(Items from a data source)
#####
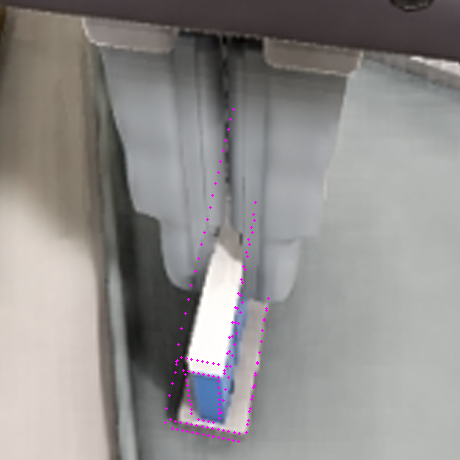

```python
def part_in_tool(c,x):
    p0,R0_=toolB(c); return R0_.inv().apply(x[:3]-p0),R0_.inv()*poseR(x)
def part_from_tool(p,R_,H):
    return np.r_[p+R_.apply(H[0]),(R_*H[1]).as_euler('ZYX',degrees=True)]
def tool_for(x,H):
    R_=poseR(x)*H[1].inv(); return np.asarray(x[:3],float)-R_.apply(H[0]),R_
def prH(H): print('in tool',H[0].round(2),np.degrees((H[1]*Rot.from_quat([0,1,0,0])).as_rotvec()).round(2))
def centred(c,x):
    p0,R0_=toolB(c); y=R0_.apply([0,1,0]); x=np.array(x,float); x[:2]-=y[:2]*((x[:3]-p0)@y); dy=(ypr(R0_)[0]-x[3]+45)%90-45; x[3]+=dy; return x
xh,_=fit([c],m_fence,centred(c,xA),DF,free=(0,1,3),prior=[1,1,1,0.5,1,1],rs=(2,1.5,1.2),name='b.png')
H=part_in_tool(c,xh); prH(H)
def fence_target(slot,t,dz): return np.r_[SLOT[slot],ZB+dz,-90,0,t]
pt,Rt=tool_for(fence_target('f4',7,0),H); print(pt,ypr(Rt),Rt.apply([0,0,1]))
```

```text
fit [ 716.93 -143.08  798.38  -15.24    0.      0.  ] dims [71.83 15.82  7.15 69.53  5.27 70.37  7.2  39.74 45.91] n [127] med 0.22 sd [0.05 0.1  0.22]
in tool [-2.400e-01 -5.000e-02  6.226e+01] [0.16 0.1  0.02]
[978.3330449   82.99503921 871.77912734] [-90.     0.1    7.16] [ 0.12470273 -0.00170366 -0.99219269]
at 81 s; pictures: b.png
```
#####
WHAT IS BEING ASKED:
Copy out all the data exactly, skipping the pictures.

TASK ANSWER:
```python
def part_in_tool(c,x):
    p0,R0_=toolB(c); return R0_.inv().apply(x[:3]-p0),R0_.inv()*poseR(x)
def part_from_tool(p,R_,H):
    return np.r_[p+R_.apply(H[0]),(R_*H[1]).as_euler('ZYX',degrees=True)]
def tool_for(x,H):
    R_=poseR(x)*H[1].inv(); return np.asarray(x[:3],float)-R_.apply(H[0]),R_
def prH(H): print('in tool',H[0].round(2),np.degrees((H[1]*Rot.from_quat([0,1,0,0])).as_rotvec()).round(2))
def centred(c,x):
    p0,R0_=toolB(c); y=R0_.apply([0,1,0]); x=np.array(x,float); x[:2]-=y[:2]*((x[:3]-p0)@y); dy=(ypr(R0_)[0]-x[3]+45)%90-45; x[3]+=dy; return x
xh,_=fit([c],m_fence,centred(c,xA),DF,free=(0,1,3),prior=[1,1,1,0.5,1,1],rs=(2,1.5,1.2),name='b.png')
H=part_in_tool(c,xh); prH(H)
def fence_target(slot,t,dz): return np.r_[SLOT[slot],ZB+dz,-90,0,t]
pt,Rt=tool_for(fence_target('f4',7,0),H); print(pt,ypr(Rt),Rt.apply([0,0,1]))
```

```text
fit [ 716.93 -143.08  798.38  -15.24    0.      0.  ] dims [71.83 15.82  7.15 69.53  5.27 70.37  7.2  39.74 45.91] n [127] med 0.22 sd [0.05 0.1  0.22]
in tool [-2.400e-01 -5.000e-02  6.226e+01] [0.16 0.1  0.02]
[978.3330449   82.99503921 871.77912734] [-90.     0.1    7.16] [ 0.12470273 -0.00170366 -0.99219269]
at 81 s; pictures: b.png
```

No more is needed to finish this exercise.